Шебалин приехал через пятнадцать минут.

– Генерал, извини за экстренный вызов. Произошло ЧП. Есть непроверенные, но достаточно веские данные, что областное управление безопасности меня «пасет». Подслушивающее устройство, возможно, установлено в кабинете. В качестве агента-стукача выступает Людмила Григорьевна. Прошу проверить.

– Ну, с прослушкой мы попробуем разобраться, а вот с Людмилой Григорьевной сложнее.
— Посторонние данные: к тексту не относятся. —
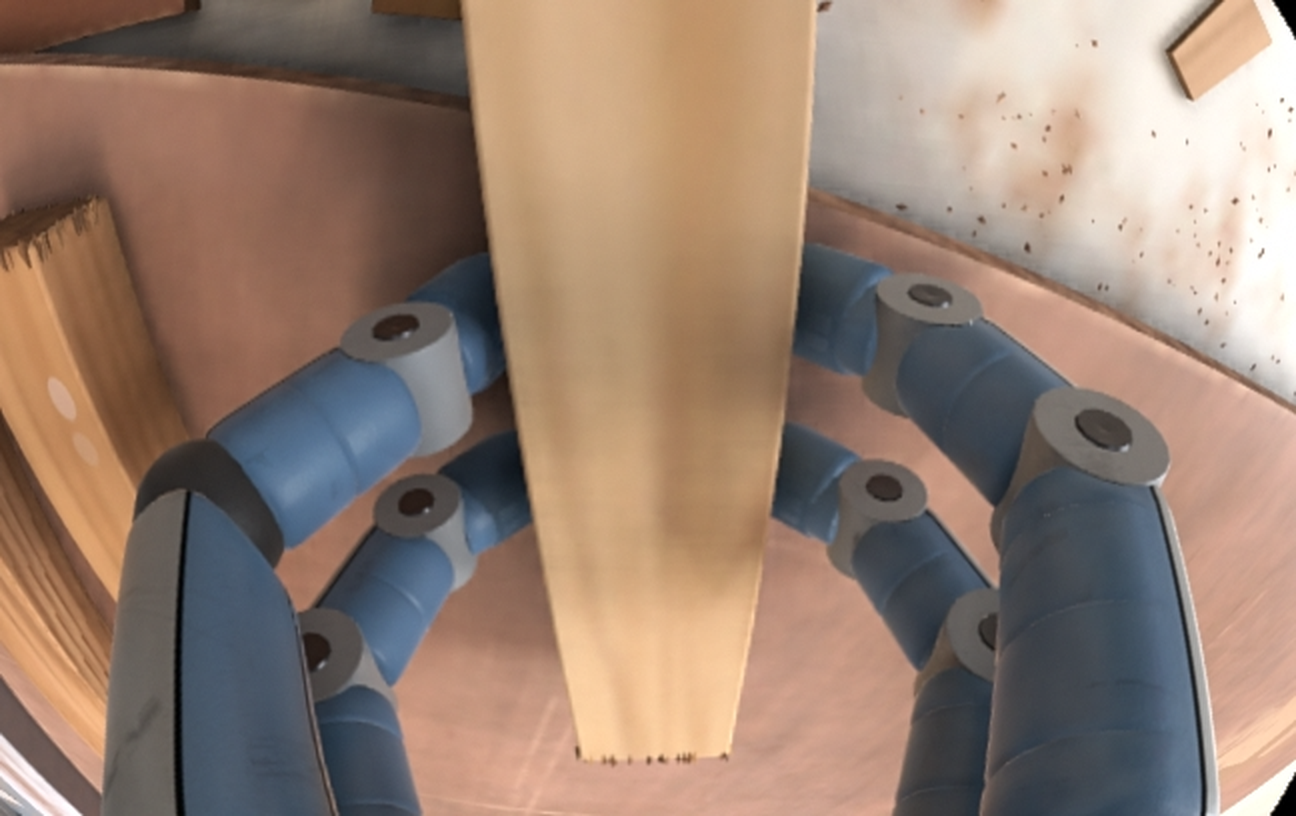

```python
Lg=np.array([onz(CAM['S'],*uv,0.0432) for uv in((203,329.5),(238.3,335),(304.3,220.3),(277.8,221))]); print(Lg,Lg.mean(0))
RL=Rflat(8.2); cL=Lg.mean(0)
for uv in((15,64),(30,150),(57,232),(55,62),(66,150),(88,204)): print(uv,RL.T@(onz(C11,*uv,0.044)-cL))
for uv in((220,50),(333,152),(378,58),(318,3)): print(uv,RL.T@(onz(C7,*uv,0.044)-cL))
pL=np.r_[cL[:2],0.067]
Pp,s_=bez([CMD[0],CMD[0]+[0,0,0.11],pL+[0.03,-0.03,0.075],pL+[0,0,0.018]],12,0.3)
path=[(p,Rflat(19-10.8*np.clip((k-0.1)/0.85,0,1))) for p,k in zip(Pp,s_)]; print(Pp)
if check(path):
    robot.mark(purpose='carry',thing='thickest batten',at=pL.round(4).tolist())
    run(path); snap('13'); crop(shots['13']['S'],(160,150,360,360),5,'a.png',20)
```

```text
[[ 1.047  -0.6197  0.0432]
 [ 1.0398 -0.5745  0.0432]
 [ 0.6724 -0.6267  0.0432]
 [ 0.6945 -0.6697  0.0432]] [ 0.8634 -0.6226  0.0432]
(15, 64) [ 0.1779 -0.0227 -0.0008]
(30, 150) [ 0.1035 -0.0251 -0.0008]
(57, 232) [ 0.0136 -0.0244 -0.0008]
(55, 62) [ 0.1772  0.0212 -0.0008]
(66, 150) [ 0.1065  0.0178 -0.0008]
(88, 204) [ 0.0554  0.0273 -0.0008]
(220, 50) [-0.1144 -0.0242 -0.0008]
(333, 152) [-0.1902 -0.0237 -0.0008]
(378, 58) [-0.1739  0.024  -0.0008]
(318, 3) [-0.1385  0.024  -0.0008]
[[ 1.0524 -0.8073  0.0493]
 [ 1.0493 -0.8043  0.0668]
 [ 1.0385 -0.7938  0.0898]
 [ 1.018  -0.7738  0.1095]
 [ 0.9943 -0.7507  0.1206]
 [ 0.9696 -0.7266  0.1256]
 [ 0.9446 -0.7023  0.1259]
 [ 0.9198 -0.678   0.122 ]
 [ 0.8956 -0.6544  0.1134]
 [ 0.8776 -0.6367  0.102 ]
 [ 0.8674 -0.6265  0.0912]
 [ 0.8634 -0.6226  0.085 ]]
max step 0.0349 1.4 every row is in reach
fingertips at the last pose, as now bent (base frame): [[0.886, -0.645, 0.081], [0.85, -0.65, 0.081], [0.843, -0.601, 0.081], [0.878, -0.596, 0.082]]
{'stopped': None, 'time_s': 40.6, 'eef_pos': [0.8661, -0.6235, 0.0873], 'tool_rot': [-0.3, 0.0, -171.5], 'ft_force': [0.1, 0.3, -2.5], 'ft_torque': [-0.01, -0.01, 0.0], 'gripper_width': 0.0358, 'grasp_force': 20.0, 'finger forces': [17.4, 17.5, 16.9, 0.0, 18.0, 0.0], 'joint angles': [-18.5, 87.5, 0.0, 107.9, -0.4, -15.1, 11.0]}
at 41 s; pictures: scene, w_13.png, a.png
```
– И, тем не менее, прошу взять Людмилу Григорьевну под плотное наружное наблюдение и поставить «жучка» на ее квартирный телефон – вряд ли она звонит в ГБ с работы. Всю ответственность за возможные последствия беру на себя. Ты меня знаешь – подставы не будет.

– Ну и задачку ты мне подкинул… Не исключено, что «контора» действует с санкции свыше, и тогда… Ладно, не будем о грустном. Придумаем что-нибудь.

– Секретаршу прошу взять под контроль немедленно. Когда выяснишь ее причастность или непричастность к слежке, займешься «жучками».